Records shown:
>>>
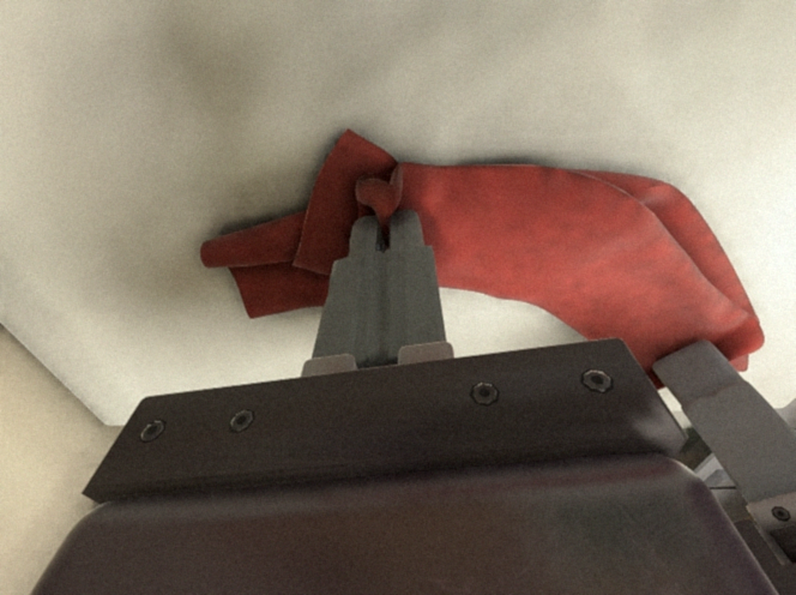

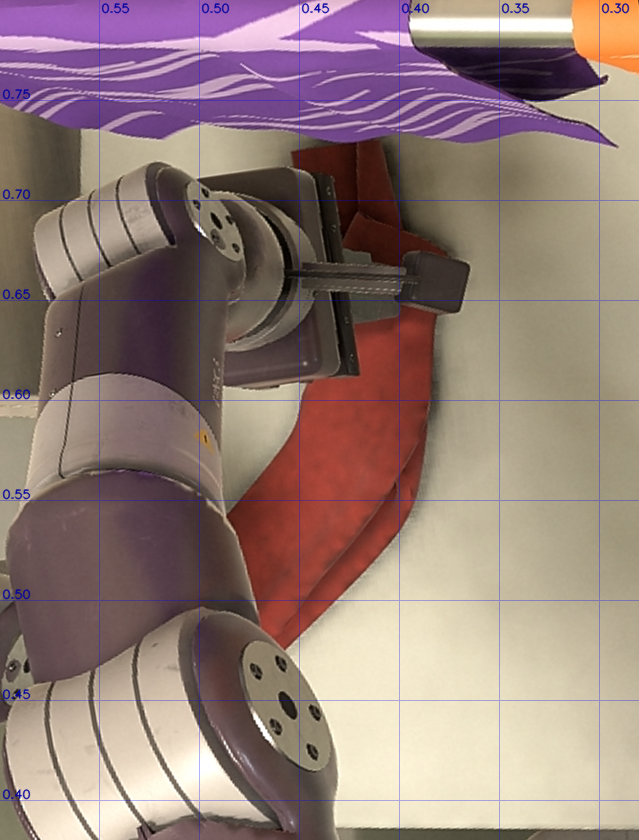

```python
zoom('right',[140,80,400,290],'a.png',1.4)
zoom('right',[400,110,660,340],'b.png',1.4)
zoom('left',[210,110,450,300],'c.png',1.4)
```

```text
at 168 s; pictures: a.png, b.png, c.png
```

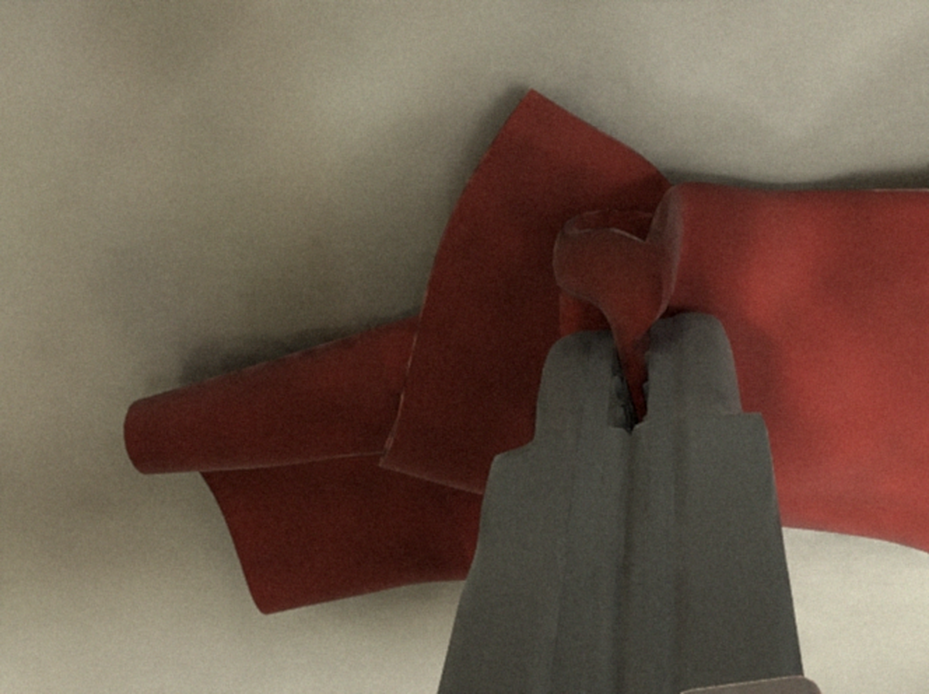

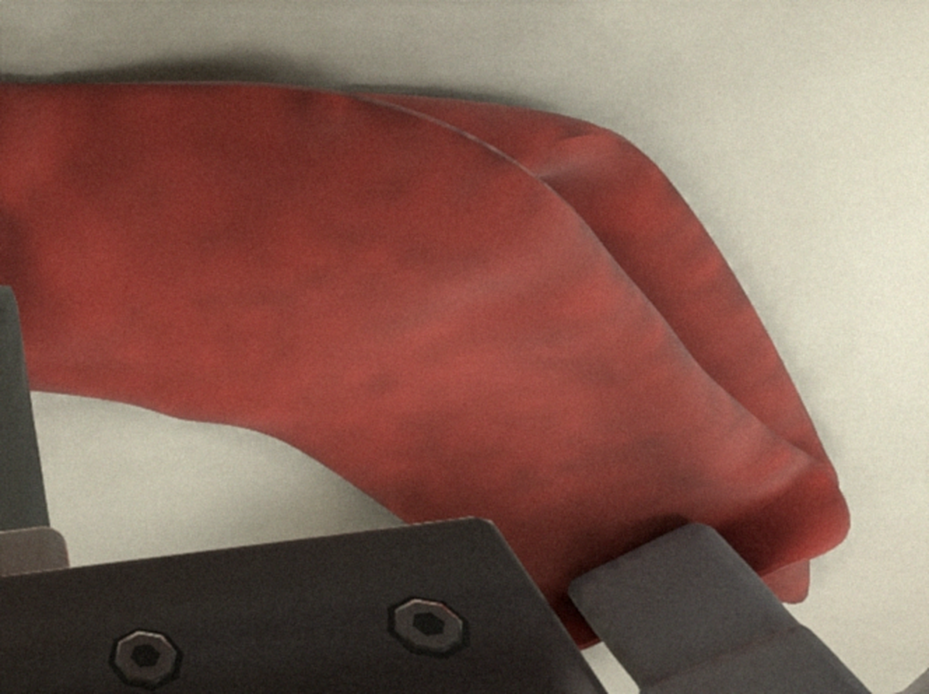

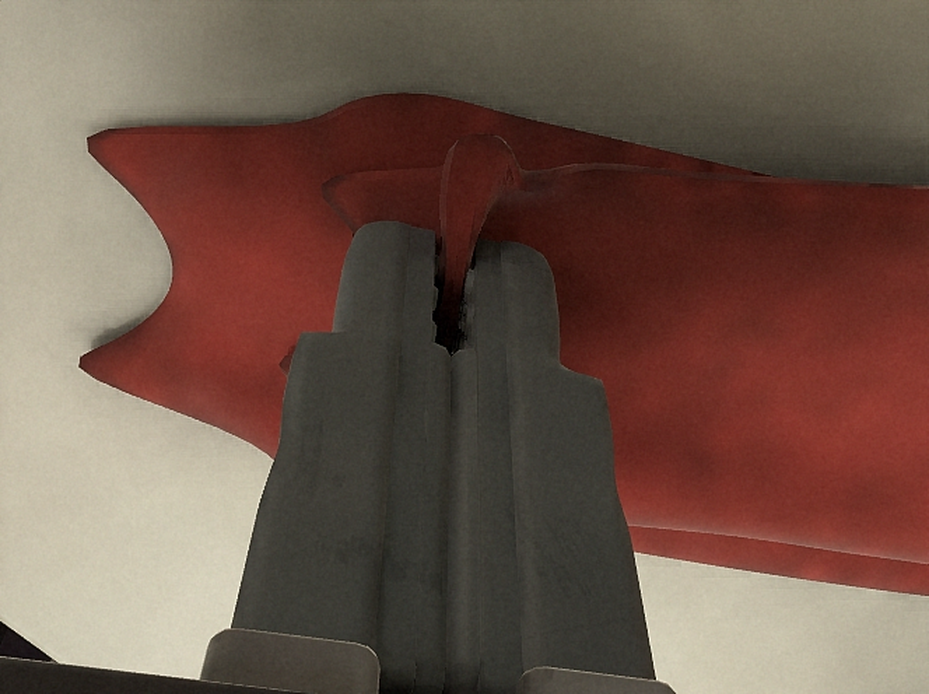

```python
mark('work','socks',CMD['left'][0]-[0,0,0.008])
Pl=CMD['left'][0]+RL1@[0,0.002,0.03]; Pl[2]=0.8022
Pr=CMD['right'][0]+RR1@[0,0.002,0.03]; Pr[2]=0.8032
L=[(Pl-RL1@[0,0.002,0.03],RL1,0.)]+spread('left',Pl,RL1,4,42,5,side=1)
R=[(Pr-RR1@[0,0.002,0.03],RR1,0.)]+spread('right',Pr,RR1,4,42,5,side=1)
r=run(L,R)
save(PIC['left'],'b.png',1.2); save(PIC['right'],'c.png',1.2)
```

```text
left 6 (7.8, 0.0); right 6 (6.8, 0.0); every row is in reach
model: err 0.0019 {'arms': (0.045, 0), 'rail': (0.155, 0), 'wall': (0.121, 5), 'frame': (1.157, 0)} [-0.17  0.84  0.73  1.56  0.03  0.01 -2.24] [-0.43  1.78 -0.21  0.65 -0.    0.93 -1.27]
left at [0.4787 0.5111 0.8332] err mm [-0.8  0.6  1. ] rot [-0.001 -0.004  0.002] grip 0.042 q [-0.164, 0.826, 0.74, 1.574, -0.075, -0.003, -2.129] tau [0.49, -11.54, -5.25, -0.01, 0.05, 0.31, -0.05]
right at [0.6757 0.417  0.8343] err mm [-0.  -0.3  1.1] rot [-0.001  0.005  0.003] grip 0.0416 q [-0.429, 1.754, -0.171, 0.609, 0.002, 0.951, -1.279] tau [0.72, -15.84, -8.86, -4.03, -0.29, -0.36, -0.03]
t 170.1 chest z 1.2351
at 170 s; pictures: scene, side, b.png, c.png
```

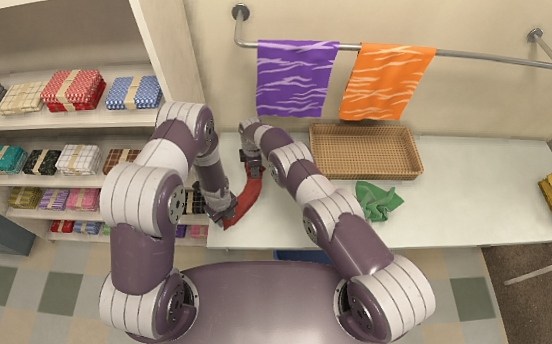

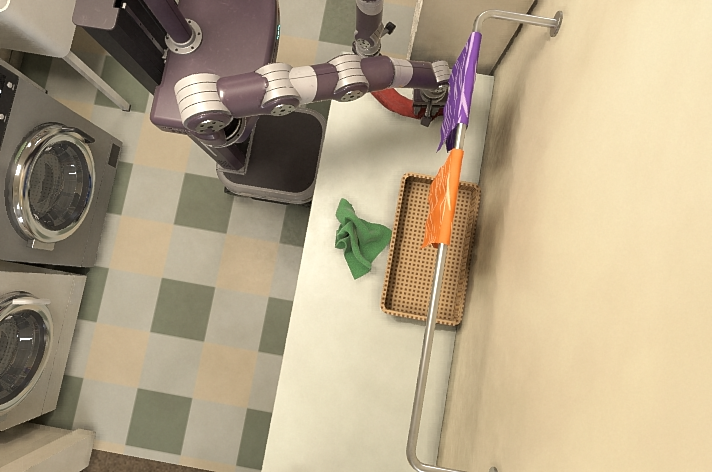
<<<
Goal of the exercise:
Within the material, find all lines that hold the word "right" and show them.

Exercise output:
zoom('right',[140,80,400,290],'a.png',1.4)
zoom('right',[400,110,660,340],'b.png',1.4)
Pr=CMD['right'][0]+RR1@[0,0.002,0.03]; Pr[2]=0.8032
R=[(Pr-RR1@[0,0.002,0.03],RR1,0.)]+spread('right',Pr,RR1,4,42,5,side=1)
save(PIC['left'],'b.png',1.2); save(PIC['right'],'c.png',1.2)
left 6 (7.8, 0.0); right 6 (6.8, 0.0); every row is in reach
right at [0.6757 0.417  0.8343] err mm [-0.  -0.3  1.1] rot [-0.001  0.005  0.003] grip 0.0416 q [-0.429, 1.754, -0.171, 0.609, 0.002, 0.951, -1.279] tau [0.72, -15.84, -8.86, -4.03, -0.29, -0.36, -0.03]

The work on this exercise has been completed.